Lorsqu'il crée en 1960 le Prix de l'Institut Neuchâtelois, destiné à récompenser chaque année une personnalité neuchâteloise dont l'activité, le rôle et l'oeuvre paraissent mériter la reconnaissance du mondes des sciences et des arts du canton, l'Institut entre de plein pied dans la vie publique et médiatique. Depuis lors, il remet son prix annuel au cours d'une séance publique qui se tient un samedi de mars, le plus souvent dans une des aulas de l'Université de Neuchâtel.

Parallèlement, l'Institut neuchâtelois inaugure une politique en faveur des lycéens et lycéennes neuchâtelois pour lesquels il met en place ses Journées Culture et Jeunesse. En septembre de chaque année, deux douzaines d'étudiants de nos lycées sont invités par l'Institut neuchâtelois à découvrir une page thématique de la vie du canton: culturelle, industrielle, sportive, écologique, etc.

Plus récemment, l'Institut neuchâtelois a mis en place ses Journées Ouverture qui proposent à des adolescents et adolescentes placés dans des institutions éducatives, de quitter pour une journée leur cadre de vie ordinaire et de découvrir un monde nouveau: théâtre, atelier de sculpture, de peinture, etc.

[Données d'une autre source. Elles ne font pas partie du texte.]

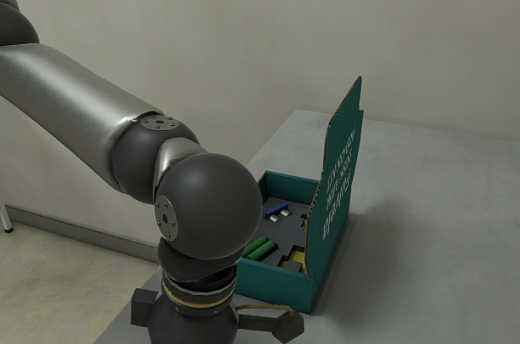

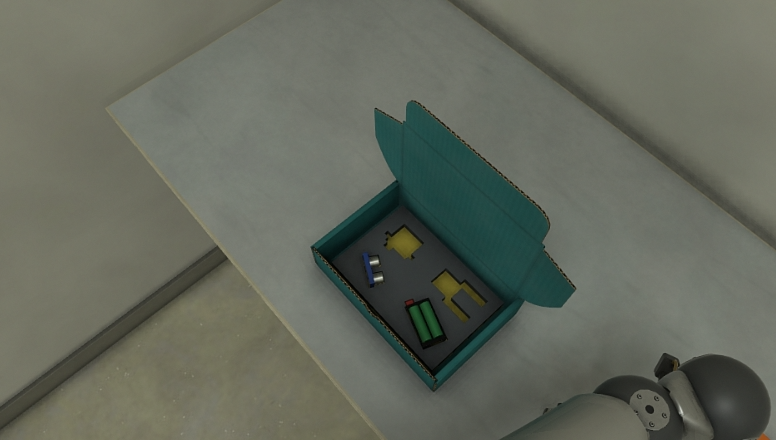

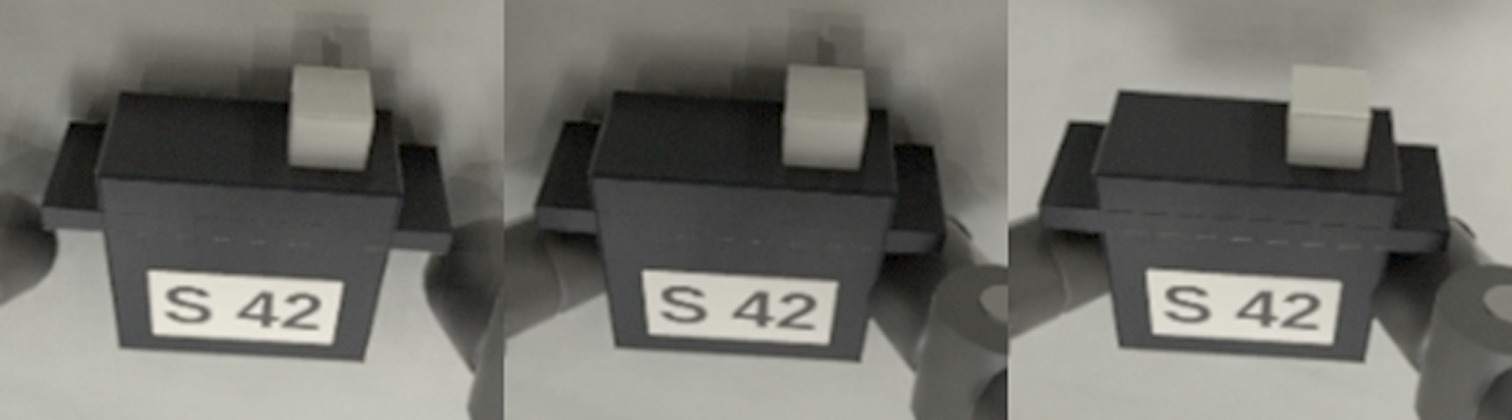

Enfin, renouant avec une tradition de ses débuts, l'Institut récompense par les Prix Lycées les meilleurs travaux de maturité rédigés par des étudiants et étudiantes de nos lycées académiques et professionnels.

Statuts de l'Institut neuchâtelois

Statuts du 20 mars 2010

 

Les présidents de l'Institut

Claude DuPasquier, professeur de droit à l'Université (1938-1947)

Maurice Neeser, professeur de théologie à l'Université (1948-1955)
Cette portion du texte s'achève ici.